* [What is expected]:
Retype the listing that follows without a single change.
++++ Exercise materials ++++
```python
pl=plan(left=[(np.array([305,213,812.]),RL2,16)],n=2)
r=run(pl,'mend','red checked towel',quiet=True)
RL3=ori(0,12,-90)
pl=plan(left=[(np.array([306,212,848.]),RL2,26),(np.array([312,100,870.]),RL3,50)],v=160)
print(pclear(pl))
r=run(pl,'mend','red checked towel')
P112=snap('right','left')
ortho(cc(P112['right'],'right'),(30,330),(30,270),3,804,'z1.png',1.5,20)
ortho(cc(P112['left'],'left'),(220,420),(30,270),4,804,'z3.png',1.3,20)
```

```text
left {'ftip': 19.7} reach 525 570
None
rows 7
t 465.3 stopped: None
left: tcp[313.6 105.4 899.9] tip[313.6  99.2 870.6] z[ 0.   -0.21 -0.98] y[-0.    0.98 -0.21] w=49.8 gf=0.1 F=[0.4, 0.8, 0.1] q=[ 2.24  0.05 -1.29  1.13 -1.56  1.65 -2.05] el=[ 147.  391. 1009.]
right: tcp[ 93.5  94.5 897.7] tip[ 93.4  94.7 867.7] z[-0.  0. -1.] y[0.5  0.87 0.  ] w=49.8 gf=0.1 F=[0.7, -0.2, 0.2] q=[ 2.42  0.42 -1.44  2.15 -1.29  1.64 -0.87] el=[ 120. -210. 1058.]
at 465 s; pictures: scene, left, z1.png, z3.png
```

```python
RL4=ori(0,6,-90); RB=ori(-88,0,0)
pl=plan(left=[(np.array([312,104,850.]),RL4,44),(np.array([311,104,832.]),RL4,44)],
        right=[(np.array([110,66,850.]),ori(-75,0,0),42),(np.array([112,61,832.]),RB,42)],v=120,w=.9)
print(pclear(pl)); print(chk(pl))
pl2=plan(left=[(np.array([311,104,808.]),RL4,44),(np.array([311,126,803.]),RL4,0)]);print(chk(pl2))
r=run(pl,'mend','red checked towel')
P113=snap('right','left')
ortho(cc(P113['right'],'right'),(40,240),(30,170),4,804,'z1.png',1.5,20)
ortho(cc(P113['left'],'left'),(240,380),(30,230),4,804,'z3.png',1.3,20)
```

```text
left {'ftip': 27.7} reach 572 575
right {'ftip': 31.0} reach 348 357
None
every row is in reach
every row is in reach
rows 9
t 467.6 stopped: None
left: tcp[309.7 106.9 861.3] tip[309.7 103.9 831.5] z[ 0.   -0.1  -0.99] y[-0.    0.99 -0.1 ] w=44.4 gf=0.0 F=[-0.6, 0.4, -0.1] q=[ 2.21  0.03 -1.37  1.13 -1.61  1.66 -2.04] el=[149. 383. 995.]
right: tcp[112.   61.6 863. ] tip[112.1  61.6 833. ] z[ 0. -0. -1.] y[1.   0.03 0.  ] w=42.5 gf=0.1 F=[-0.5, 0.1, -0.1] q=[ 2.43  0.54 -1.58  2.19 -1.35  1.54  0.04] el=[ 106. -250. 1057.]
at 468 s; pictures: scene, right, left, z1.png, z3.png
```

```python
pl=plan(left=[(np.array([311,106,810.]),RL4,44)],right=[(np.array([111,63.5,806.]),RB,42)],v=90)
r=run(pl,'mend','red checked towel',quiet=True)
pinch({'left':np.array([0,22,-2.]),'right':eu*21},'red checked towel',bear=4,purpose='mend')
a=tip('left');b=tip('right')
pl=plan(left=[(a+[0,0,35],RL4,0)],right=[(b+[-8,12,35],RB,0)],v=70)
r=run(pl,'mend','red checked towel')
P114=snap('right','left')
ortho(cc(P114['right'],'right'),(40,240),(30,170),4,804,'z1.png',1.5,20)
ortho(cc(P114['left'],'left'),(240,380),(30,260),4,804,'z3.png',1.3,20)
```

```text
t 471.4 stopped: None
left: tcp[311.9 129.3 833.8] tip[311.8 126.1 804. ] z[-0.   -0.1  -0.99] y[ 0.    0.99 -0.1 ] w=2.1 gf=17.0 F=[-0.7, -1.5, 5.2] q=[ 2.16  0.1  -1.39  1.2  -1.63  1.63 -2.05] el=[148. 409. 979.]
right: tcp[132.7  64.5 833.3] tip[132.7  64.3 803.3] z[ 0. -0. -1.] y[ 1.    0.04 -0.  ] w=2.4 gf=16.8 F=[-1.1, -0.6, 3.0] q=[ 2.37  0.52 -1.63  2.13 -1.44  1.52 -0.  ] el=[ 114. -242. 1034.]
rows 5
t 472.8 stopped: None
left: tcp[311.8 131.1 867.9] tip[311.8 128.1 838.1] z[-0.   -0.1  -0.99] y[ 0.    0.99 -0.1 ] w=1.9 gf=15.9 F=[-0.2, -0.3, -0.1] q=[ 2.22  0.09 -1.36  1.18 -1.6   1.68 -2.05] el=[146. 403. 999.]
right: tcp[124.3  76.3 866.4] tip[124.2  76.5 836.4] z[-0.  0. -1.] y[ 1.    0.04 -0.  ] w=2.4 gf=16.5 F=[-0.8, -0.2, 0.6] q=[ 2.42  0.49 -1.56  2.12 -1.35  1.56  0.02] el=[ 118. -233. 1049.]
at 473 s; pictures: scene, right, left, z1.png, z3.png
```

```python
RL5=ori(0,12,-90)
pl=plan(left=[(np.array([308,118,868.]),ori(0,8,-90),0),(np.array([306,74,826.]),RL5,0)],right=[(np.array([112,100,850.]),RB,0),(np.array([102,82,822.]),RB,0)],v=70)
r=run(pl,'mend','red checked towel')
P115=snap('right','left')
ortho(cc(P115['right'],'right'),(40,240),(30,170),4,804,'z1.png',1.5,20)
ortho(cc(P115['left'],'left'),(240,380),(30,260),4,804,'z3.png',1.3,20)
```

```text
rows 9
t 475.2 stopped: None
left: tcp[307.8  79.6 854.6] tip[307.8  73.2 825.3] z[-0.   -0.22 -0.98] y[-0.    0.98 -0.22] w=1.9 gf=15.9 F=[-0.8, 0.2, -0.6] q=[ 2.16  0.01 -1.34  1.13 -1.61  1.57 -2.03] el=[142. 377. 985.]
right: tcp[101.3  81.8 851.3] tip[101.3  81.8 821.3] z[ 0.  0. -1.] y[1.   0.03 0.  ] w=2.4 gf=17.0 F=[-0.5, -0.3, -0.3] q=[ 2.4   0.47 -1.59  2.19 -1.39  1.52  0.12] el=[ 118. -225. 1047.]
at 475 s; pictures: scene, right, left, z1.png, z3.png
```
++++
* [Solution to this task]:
```python
pl=plan(left=[(np.array([305,213,812.]),RL2,16)],n=2)
r=run(pl,'mend','red checked towel',quiet=True)
RL3=ori(0,12,-90)
pl=plan(left=[(np.array([306,212,848.]),RL2,26),(np.array([312,100,870.]),RL3,50)],v=160)
print(pclear(pl))
r=run(pl,'mend','red checked towel')
P112=snap('right','left')
ortho(cc(P112['right'],'right'),(30,330),(30,270),3,804,'z1.png',1.5,20)
ortho(cc(P112['left'],'left'),(220,420),(30,270),4,804,'z3.png',1.3,20)
```

```text
left {'ftip': 19.7} reach 525 570
None
rows 7
t 465.3 stopped: None
left: tcp[313.6 105.4 899.9] tip[313.6  99.2 870.6] z[ 0.   -0.21 -0.98] y[-0.    0.98 -0.21] w=49.8 gf=0.1 F=[0.4, 0.8, 0.1] q=[ 2.24  0.05 -1.29  1.13 -1.56  1.65 -2.05] el=[ 147.  391. 1009.]
right: tcp[ 93.5  94.5 897.7] tip[ 93.4  94.7 867.7] z[-0.  0. -1.] y[0.5  0.87 0.  ] w=49.8 gf=0.1 F=[0.7, -0.2, 0.2] q=[ 2.42  0.42 -1.44  2.15 -1.29  1.64 -0.87] el=[ 120. -210. 1058.]
at 465 s; pictures: scene, left, z1.png, z3.png
```

```python
RL4=ori(0,6,-90); RB=ori(-88,0,0)
pl=plan(left=[(np.array([312,104,850.]),RL4,44),(np.array([311,104,832.]),RL4,44)],
        right=[(np.array([110,66,850.]),ori(-75,0,0),42),(np.array([112,61,832.]),RB,42)],v=120,w=.9)
print(pclear(pl)); print(chk(pl))
pl2=plan(left=[(np.array([311,104,808.]),RL4,44),(np.array([311,126,803.]),RL4,0)]);print(chk(pl2))
r=run(pl,'mend','red checked towel')
P113=snap('right','left')
ortho(cc(P113['right'],'right'),(40,240),(30,170),4,804,'z1.png',1.5,20)
ortho(cc(P113['left'],'left'),(240,380),(30,230),4,804,'z3.png',1.3,20)
```

```text
left {'ftip': 27.7} reach 572 575
right {'ftip': 31.0} reach 348 357
None
every row is in reach
every row is in reach
rows 9
t 467.6 stopped: None
left: tcp[309.7 106.9 861.3] tip[309.7 103.9 831.5] z[ 0.   -0.1  -0.99] y[-0.    0.99 -0.1 ] w=44.4 gf=0.0 F=[-0.6, 0.4, -0.1] q=[ 2.21  0.03 -1.37  1.13 -1.61  1.66 -2.04] el=[149. 383. 995.]
right: tcp[112.   61.6 863. ] tip[112.1  61.6 833. ] z[ 0. -0. -1.] y[1.   0.03 0.  ] w=42.5 gf=0.1 F=[-0.5, 0.1, -0.1] q=[ 2.43  0.54 -1.58  2.19 -1.35  1.54  0.04] el=[ 106. -250. 1057.]
at 468 s; pictures: scene, right, left, z1.png, z3.png
```

```python
pl=plan(left=[(np.array([311,106,810.]),RL4,44)],right=[(np.array([111,63.5,806.]),RB,42)],v=90)
r=run(pl,'mend','red checked towel',quiet=True)
pinch({'left':np.array([0,22,-2.]),'right':eu*21},'red checked towel',bear=4,purpose='mend')
a=tip('left');b=tip('right')
pl=plan(left=[(a+[0,0,35],RL4,0)],right=[(b+[-8,12,35],RB,0)],v=70)
r=run(pl,'mend','red checked towel')
P114=snap('right','left')
ortho(cc(P114['right'],'right'),(40,240),(30,170),4,804,'z1.png',1.5,20)
ortho(cc(P114['left'],'left'),(240,380),(30,260),4,804,'z3.png',1.3,20)
```

```text
t 471.4 stopped: None
left: tcp[311.9 129.3 833.8] tip[311.8 126.1 804. ] z[-0.   -0.1  -0.99] y[ 0.    0.99 -0.1 ] w=2.1 gf=17.0 F=[-0.7, -1.5, 5.2] q=[ 2.16  0.1  -1.39  1.2  -1.63  1.63 -2.05] el=[148. 409. 979.]
right: tcp[132.7  64.5 833.3] tip[132.7  64.3 803.3] z[ 0. -0. -1.] y[ 1.    0.04 -0.  ] w=2.4 gf=16.8 F=[-1.1, -0.6, 3.0] q=[ 2.37  0.52 -1.63  2.13 -1.44  1.52 -0.  ] el=[ 114. -242. 1034.]
rows 5
t 472.8 stopped: None
left: tcp[311.8 131.1 867.9] tip[311.8 128.1 838.1] z[-0.   -0.1  -0.99] y[ 0.    0.99 -0.1 ] w=1.9 gf=15.9 F=[-0.2, -0.3, -0.1] q=[ 2.22  0.09 -1.36  1.18 -1.6   1.68 -2.05] el=[146. 403. 999.]
right: tcp[124.3  76.3 866.4] tip[124.2  76.5 836.4] z[-0.  0. -1.] y[ 1.    0.04 -0.  ] w=2.4 gf=16.5 F=[-0.8, -0.2, 0.6] q=[ 2.42  0.49 -1.56  2.12 -1.35  1.56  0.02] el=[ 118. -233. 1049.]
at 473 s; pictures: scene, right, left, z1.png, z3.png
```

```python
RL5=ori(0,12,-90)
pl=plan(left=[(np.array([308,118,868.]),ori(0,8,-90),0),(np.array([306,74,826.]),RL5,0)],right=[(np.array([112,100,850.]),RB,0),(np.array([102,82,822.]),RB,0)],v=70)
r=run(pl,'mend','red checked towel')
P115=snap('right','left')
ortho(cc(P115['right'],'right'),(40,240),(30,170),4,804,'z1.png',1.5,20)
ortho(cc(P115['left'],'left'),(240,380),(30,260),4,804,'z3.png',1.3,20)
```

```text
rows 9
t 475.2 stopped: None
left: tcp[307.8  79.6 854.6] tip[307.8  73.2 825.3] z[-0.   -0.22 -0.98] y[-0.    0.98 -0.22] w=1.9 gf=15.9 F=[-0.8, 0.2, -0.6] q=[ 2.16  0.01 -1.34  1.13 -1.61  1.57 -2.03] el=[142. 377. 985.]
right: tcp[101.3  81.8 851.3] tip[101.3  81.8 821.3] z[ 0.  0. -1.] y[1.   0.03 0.  ] w=2.4 gf=17.0 F=[-0.5, -0.3, -0.3] q=[ 2.4   0.47 -1.59  2.19 -1.39  1.52  0.12] el=[ 118. -225. 1047.]
at 475 s; pictures: scene, right, left, z1.png, z3.png
```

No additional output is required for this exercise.